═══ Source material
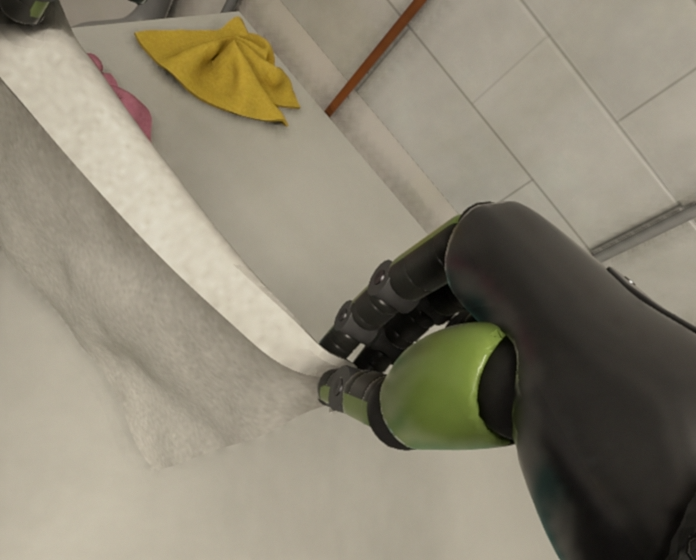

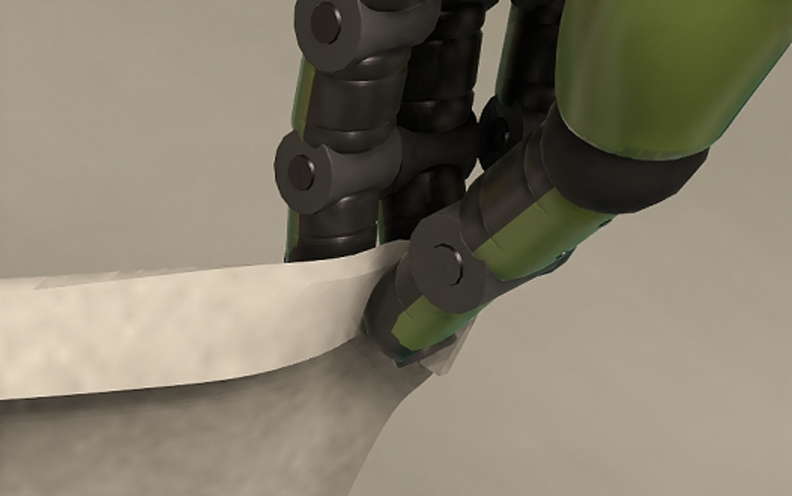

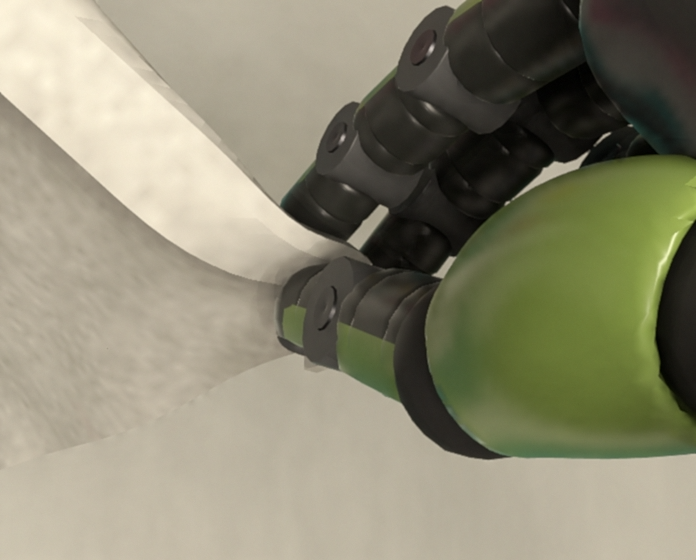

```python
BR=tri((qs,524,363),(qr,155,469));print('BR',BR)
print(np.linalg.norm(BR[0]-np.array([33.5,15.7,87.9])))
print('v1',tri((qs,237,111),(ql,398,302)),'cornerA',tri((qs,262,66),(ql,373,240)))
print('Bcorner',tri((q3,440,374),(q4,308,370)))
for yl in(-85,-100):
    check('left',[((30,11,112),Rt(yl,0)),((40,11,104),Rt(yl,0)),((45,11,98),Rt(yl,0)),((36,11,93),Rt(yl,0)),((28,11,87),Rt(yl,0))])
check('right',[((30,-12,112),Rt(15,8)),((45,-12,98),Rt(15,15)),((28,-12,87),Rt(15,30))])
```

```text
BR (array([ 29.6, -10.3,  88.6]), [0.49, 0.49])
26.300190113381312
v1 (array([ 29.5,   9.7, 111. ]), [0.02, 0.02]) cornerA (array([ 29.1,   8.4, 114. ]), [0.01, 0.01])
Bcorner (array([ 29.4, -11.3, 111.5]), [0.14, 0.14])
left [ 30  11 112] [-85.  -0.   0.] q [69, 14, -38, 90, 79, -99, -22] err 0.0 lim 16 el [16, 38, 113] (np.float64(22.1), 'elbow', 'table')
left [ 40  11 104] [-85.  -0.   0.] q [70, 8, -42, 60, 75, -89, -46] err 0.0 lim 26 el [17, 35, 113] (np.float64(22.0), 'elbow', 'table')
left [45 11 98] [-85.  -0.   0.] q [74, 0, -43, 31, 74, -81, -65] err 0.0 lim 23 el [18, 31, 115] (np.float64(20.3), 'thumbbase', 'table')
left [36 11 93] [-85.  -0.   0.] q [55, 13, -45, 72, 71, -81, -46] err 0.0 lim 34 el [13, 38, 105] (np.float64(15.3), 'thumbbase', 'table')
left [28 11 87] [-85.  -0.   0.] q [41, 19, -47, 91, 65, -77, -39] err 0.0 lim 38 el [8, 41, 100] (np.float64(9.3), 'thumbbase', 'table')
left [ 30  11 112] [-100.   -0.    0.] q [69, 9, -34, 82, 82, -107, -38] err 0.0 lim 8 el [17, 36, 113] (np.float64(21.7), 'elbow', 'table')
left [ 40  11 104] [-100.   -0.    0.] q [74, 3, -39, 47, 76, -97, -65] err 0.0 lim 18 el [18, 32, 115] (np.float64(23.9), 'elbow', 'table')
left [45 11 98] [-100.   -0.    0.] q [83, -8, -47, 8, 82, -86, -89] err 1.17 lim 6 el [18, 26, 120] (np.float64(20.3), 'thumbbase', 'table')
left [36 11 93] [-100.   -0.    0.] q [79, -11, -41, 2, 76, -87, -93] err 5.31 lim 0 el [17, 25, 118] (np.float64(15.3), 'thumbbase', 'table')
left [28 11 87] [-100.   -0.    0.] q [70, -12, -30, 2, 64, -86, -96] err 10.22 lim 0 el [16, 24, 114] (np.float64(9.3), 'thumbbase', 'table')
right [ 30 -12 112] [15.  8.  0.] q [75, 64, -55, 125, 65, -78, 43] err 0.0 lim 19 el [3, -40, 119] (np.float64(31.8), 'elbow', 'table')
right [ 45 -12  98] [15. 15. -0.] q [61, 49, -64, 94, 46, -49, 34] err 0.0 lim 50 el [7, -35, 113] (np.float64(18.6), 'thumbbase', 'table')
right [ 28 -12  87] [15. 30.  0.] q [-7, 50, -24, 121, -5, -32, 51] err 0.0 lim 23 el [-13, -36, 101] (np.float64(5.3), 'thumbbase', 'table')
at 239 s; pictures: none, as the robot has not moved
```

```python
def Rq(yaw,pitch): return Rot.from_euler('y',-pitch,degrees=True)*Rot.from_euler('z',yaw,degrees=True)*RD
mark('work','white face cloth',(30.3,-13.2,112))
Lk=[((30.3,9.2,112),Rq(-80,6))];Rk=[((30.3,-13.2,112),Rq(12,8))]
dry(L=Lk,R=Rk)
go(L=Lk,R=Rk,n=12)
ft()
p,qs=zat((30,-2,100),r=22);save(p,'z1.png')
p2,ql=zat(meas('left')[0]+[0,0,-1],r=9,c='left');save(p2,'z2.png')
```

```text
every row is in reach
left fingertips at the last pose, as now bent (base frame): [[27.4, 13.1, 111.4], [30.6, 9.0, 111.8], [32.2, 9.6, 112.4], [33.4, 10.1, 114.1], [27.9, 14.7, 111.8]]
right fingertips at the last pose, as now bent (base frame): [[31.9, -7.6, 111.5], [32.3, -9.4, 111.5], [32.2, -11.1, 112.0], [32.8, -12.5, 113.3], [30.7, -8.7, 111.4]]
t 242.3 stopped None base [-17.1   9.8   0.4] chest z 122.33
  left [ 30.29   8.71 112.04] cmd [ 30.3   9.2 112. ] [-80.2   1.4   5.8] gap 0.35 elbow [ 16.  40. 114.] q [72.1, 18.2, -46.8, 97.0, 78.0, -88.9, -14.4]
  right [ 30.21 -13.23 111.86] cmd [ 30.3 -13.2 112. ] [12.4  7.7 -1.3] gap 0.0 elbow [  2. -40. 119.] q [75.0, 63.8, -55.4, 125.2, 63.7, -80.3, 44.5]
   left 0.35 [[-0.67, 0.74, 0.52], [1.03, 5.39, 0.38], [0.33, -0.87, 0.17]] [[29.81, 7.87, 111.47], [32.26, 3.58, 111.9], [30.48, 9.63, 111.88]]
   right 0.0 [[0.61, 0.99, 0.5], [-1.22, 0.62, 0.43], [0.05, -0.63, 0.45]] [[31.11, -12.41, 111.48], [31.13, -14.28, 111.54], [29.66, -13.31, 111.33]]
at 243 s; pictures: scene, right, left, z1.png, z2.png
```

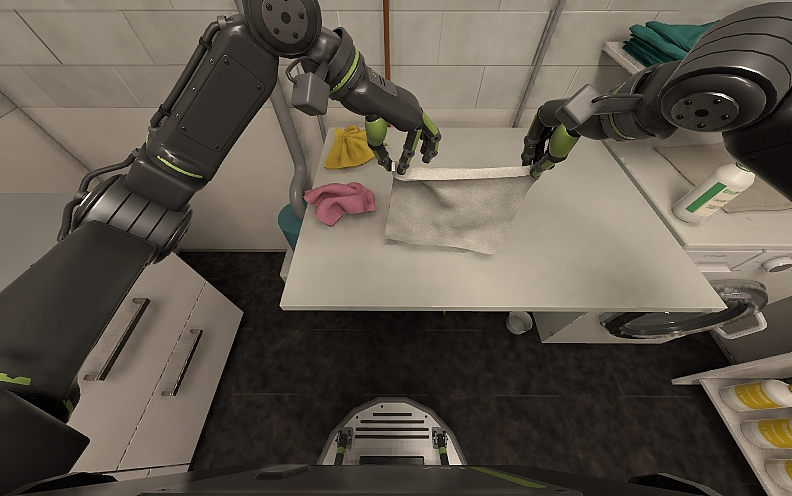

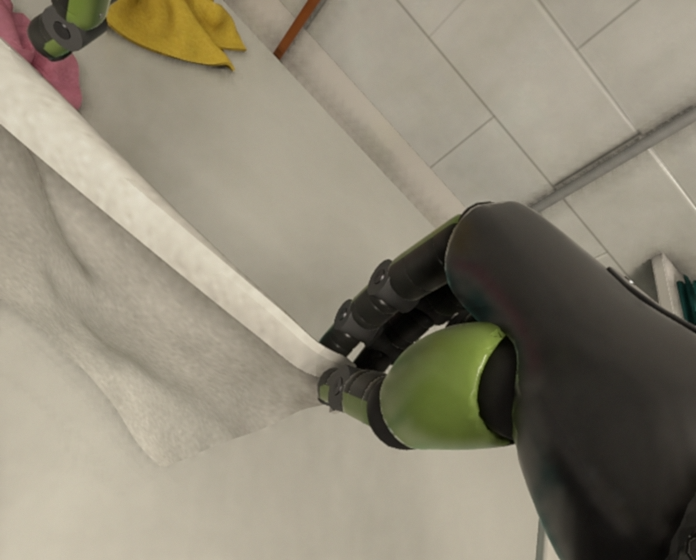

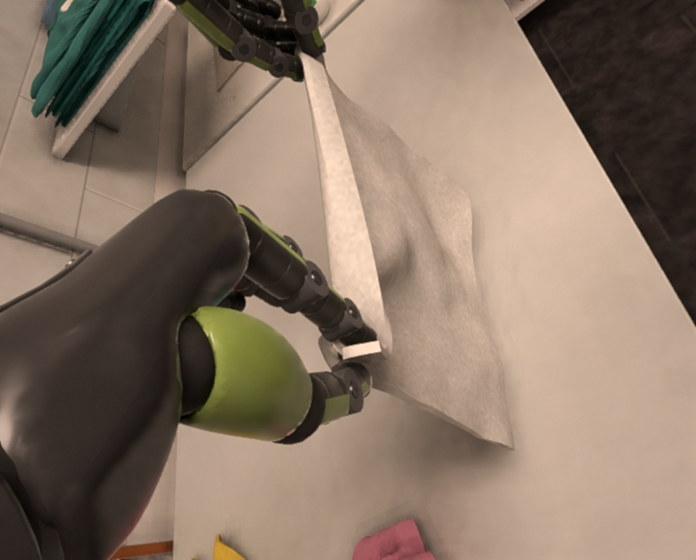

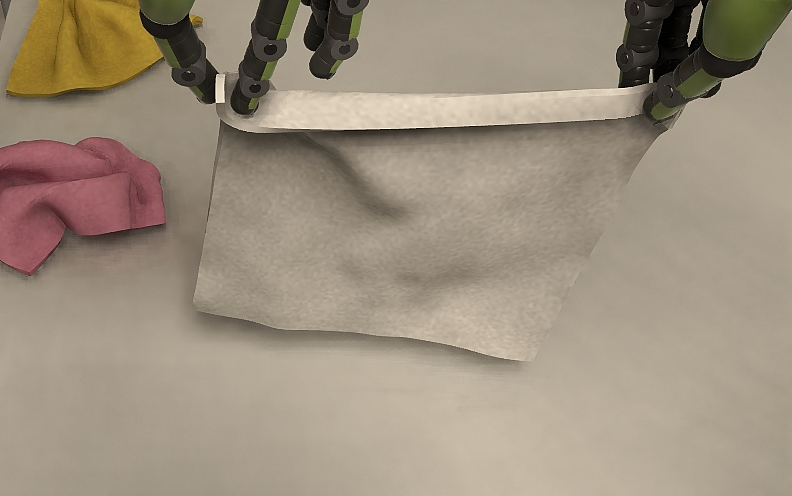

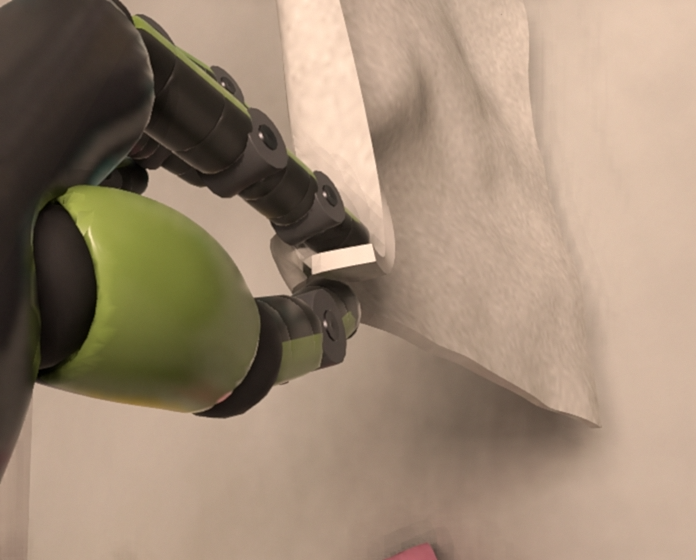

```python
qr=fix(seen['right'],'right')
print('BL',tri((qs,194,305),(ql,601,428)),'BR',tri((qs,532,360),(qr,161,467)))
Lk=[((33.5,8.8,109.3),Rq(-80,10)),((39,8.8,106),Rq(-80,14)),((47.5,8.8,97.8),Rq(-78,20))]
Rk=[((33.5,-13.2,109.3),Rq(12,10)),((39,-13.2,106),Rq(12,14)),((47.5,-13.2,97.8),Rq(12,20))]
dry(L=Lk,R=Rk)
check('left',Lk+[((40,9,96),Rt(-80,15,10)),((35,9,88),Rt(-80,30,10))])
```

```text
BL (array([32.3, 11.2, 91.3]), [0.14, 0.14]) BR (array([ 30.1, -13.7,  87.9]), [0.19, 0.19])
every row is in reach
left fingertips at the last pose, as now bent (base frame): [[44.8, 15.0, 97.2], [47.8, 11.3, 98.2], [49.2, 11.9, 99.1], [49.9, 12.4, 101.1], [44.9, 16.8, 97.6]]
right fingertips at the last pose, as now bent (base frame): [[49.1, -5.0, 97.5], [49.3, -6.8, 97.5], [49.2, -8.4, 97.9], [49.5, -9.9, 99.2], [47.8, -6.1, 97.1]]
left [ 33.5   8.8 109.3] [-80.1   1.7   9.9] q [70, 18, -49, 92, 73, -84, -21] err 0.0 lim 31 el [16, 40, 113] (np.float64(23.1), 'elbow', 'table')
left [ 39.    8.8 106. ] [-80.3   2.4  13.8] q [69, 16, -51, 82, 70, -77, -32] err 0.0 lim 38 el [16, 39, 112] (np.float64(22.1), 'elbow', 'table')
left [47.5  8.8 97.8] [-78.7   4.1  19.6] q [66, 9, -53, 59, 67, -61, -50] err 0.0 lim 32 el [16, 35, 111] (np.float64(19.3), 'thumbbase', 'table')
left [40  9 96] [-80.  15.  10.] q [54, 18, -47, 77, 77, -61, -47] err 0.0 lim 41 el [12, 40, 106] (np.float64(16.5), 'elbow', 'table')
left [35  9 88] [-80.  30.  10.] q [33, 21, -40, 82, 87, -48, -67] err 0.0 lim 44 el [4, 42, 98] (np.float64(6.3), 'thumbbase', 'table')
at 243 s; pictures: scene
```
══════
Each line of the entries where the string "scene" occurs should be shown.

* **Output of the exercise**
at 243 s; pictures: scene, right, left, z1.png, z2.png
at 243 s; pictures: scene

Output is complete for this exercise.